Which story? To sell or to tell?
W
|
hen deadlines arrive without having a byline know your headline has
no lifeline.
By MUSYOKA NGUI
Field can be a very interesting and
challenging arena at the same time. Doors are opened and slammed in equal
measures. Sources can be generous yet mean. Open and secretive.
Actually,
field reporting is not something you learn in college because they do not teach
it in the first place.
No one teaches
you how to steal evidence. Yet the editor doesn’t want stories he wants page
ones. When deadlines arrive without having a byline know your headline has no
lifeline.
Dispatches
from field must arrive fast and furious yet factual. Pressure of delivery is midwived
by the pleasure of technology which is a game changer.
Dilemmas are
abound. Which story do we report? The one that is easy or the hard one? Whose
interests should we prioritize? The reader or the advertiser?
After college
I realize that some theories were a waste of time. We were taught you should
not write a headline as a question. But the Nairobian
is asking readers questions and it is claimed to sell more copies over the
weekend than the two leading local dailies.
In the streets
I see people clutching the Nairobian
and shunning “serious” papers. Who is a journalist to decide what is
appropriate and what is chatter? Is he a moralist?
I understand
there is need for editing a paper for the family but when an editor assumes
that the adults are minors who need to be protected it leaves many questions
unanswered.
I bet the safe
way to present editorial material is to give every side of story as humanely
possible and leave the audience to judge and crucify the content.
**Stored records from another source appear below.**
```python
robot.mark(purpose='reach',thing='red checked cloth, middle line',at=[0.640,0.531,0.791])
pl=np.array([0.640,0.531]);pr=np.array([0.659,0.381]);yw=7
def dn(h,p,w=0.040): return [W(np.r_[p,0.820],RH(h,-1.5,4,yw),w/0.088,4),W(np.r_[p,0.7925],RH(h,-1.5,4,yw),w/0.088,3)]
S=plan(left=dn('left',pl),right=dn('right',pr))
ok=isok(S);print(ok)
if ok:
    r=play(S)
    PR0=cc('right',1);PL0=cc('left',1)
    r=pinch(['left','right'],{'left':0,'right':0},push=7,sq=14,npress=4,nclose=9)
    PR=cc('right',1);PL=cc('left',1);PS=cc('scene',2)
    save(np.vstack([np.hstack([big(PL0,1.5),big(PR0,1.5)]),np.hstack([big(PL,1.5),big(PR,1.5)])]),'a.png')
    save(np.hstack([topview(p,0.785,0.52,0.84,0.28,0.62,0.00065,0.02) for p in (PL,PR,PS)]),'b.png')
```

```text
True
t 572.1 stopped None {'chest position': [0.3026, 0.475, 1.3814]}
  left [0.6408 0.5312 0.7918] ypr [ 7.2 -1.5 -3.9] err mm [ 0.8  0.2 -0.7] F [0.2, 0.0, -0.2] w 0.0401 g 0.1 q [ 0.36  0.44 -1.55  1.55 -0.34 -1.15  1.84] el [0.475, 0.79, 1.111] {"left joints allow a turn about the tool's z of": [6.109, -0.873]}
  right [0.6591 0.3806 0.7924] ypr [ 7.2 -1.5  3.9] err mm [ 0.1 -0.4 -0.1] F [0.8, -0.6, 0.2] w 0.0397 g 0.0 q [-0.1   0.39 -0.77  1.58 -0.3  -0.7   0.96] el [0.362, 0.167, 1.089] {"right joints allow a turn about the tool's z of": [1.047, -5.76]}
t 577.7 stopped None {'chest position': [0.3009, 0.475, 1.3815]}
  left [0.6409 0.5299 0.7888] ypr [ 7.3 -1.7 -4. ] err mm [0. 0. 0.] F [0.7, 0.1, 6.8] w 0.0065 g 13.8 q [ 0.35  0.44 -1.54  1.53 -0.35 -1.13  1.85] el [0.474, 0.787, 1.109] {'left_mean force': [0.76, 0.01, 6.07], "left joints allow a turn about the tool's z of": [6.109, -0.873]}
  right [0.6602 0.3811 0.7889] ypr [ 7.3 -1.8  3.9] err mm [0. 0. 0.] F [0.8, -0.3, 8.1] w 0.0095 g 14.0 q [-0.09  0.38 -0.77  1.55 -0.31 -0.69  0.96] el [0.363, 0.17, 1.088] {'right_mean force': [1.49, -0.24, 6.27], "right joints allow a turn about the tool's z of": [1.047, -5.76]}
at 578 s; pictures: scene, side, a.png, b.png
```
You cannot go
wrong that way. Self-censorship is a culprit in silencing the truth and making reporters
accomplices in covering up sleaze, moral decadence and basically it is what
happens when strange bedfellows go to bed without editorial foreplay as some
panelist put it in NTV’s Presspass, a
media watchdog show.
While opinion
is like an a** and everyone has one, I believe any journalist who kills a story
must have power to resurrect bland one from a clueless reporter who hasn’t mastered
the art of tying the loose ends and encourage her to do better.
“I got published” is one of the rarest
expressions from struggling journalists who still are pushing envelopes without
headway.
The public
interest overrides all the ethical codes and it should be the compass that
guides editorial judgment. At the end of the day, tell the story in public
interest not in vested interest.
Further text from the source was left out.